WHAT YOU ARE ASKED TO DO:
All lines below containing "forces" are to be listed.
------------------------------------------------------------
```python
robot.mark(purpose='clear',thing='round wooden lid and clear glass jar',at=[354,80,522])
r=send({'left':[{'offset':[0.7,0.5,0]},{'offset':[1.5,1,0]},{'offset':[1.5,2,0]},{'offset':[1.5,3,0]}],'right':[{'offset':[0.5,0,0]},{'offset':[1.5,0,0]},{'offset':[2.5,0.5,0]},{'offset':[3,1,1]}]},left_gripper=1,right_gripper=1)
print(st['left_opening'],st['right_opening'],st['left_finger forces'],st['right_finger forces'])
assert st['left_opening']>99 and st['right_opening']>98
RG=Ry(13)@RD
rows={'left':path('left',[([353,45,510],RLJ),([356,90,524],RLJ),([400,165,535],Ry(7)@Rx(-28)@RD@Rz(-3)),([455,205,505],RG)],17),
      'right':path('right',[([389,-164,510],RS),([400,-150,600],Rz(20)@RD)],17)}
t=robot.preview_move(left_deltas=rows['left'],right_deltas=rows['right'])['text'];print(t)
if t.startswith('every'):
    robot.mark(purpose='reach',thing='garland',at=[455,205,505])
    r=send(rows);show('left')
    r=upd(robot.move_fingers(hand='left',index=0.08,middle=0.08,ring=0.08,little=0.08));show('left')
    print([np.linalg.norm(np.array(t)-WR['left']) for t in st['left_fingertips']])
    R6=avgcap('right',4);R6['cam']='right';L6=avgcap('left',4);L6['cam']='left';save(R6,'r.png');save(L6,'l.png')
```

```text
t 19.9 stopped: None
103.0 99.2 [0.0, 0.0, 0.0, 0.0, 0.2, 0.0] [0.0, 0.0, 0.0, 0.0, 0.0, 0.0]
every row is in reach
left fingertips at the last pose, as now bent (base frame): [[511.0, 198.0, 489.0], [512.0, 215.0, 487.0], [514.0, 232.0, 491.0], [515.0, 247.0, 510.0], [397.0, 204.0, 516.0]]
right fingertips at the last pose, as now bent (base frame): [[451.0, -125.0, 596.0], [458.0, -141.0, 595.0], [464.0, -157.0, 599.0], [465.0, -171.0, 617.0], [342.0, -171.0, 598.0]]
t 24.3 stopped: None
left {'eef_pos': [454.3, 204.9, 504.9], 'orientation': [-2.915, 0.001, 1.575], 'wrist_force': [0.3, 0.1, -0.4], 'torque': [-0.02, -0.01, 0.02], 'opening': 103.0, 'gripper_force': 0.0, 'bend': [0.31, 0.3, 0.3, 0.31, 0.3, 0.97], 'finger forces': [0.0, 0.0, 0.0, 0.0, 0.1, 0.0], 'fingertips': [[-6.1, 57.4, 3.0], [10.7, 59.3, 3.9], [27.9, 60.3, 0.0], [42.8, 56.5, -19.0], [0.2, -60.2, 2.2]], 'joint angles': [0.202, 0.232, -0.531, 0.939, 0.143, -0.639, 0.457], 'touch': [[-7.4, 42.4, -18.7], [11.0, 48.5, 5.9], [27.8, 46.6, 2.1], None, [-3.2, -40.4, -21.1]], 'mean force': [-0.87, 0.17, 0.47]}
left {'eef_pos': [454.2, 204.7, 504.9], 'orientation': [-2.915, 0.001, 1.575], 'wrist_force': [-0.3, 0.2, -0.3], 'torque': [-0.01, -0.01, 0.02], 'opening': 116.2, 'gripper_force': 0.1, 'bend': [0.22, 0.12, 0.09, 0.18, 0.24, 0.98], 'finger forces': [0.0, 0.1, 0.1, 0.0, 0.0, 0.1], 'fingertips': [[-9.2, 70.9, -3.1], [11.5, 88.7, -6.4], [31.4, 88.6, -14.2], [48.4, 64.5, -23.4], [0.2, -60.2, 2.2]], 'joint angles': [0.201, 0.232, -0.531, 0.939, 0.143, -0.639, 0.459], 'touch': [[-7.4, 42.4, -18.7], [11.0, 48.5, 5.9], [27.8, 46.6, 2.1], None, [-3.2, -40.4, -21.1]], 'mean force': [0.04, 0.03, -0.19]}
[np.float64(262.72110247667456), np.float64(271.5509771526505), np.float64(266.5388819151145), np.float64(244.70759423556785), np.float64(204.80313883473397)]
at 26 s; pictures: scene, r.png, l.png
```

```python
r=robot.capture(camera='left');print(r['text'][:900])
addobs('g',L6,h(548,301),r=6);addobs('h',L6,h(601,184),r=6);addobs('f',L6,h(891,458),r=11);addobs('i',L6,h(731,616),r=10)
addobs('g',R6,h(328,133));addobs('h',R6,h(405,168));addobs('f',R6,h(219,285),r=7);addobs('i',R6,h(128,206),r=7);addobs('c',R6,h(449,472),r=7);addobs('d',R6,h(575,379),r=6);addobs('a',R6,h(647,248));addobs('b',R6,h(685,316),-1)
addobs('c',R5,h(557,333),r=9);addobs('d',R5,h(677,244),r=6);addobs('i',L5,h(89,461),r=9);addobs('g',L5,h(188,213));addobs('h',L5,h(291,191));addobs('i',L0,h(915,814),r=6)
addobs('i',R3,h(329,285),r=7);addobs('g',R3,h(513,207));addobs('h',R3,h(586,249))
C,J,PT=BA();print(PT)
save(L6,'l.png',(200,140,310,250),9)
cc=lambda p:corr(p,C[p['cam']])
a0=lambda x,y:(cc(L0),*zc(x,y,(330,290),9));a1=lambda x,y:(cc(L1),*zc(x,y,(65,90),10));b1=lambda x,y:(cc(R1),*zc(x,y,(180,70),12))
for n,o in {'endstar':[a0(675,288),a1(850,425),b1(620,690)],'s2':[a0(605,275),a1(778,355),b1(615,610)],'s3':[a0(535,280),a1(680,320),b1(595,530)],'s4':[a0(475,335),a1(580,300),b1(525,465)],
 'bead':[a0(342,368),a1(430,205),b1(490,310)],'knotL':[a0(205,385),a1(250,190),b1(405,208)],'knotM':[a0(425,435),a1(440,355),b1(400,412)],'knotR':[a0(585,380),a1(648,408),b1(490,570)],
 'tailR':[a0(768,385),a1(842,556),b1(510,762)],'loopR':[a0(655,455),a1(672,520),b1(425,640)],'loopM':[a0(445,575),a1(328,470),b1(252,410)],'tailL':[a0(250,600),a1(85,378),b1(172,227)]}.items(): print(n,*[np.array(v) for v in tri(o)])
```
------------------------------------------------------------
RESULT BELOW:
print(st['left_opening'],st['right_opening'],st['left_finger forces'],st['right_finger forces'])
left {'eef_pos': [454.3, 204.9, 504.9], 'orientation': [-2.915, 0.001, 1.575], 'wrist_force': [0.3, 0.1, -0.4], 'torque': [-0.02, -0.01, 0.02], 'opening': 103.0, 'gripper_force': 0.0, 'bend': [0.31, 0.3, 0.3, 0.31, 0.3, 0.97], 'finger forces': [0.0, 0.0, 0.0, 0.0, 0.1, 0.0], 'fingertips': [[-6.1, 57.4, 3.0], [10.7, 59.3, 3.9], [27.9, 60.3, 0.0], [42.8, 56.5, -19.0], [0.2, -60.2, 2.2]], 'joint angles': [0.202, 0.232, -0.531, 0.939, 0.143, -0.639, 0.457], 'touch': [[-7.4, 42.4, -18.7], [11.0, 48.5, 5.9], [27.8, 46.6, 2.1], None, [-3.2, -40.4, -21.1]], 'mean force': [-0.87, 0.17, 0.47]}
left {'eef_pos': [454.2, 204.7, 504.9], 'orientation': [-2.915, 0.001, 1.575], 'wrist_force': [-0.3, 0.2, -0.3], 'torque': [-0.01, -0.01, 0.02], 'opening': 116.2, 'gripper_force': 0.1, 'bend': [0.22, 0.12, 0.09, 0.18, 0.24, 0.98], 'finger forces': [0.0, 0.1, 0.1, 0.0, 0.0, 0.1], 'fingertips': [[-9.2, 70.9, -3.1], [11.5, 88.7, -6.4], [31.4, 88.6, -14.2], [48.4, 64.5, -23.4], [0.2, -60.2, 2.2]], 'joint angles': [0.201, 0.232, -0.531, 0.939, 0.143, -0.639, 0.459], 'touch': [[-7.4, 42.4, -18.7], [11.0, 48.5, 5.9], [27.8, 46.6, 2.1], None, [-3.2, -40.4, -21.1]], 'mean force': [0.04, 0.03, -0.19]}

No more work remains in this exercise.